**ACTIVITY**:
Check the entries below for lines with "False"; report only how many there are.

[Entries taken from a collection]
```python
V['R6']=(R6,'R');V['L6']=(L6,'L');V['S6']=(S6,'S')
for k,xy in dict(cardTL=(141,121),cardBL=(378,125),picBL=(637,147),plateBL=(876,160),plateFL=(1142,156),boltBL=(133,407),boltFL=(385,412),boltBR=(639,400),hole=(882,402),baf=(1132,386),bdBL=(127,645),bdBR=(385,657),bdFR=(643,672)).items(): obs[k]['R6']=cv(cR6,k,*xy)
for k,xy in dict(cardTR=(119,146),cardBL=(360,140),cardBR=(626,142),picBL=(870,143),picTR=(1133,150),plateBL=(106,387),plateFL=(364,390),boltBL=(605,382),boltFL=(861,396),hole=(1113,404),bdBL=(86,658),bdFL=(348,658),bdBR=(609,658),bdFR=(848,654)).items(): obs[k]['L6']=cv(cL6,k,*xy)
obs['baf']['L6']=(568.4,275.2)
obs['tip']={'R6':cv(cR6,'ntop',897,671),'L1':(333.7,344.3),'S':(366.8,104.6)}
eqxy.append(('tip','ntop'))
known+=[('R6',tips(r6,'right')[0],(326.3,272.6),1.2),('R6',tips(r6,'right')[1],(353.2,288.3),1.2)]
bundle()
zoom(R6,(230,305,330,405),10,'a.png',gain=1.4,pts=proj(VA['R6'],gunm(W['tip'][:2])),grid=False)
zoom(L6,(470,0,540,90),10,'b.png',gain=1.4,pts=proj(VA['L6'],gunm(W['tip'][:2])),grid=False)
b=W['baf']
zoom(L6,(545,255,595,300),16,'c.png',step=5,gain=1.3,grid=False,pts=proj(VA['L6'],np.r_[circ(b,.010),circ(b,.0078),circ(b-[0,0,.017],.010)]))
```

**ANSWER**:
3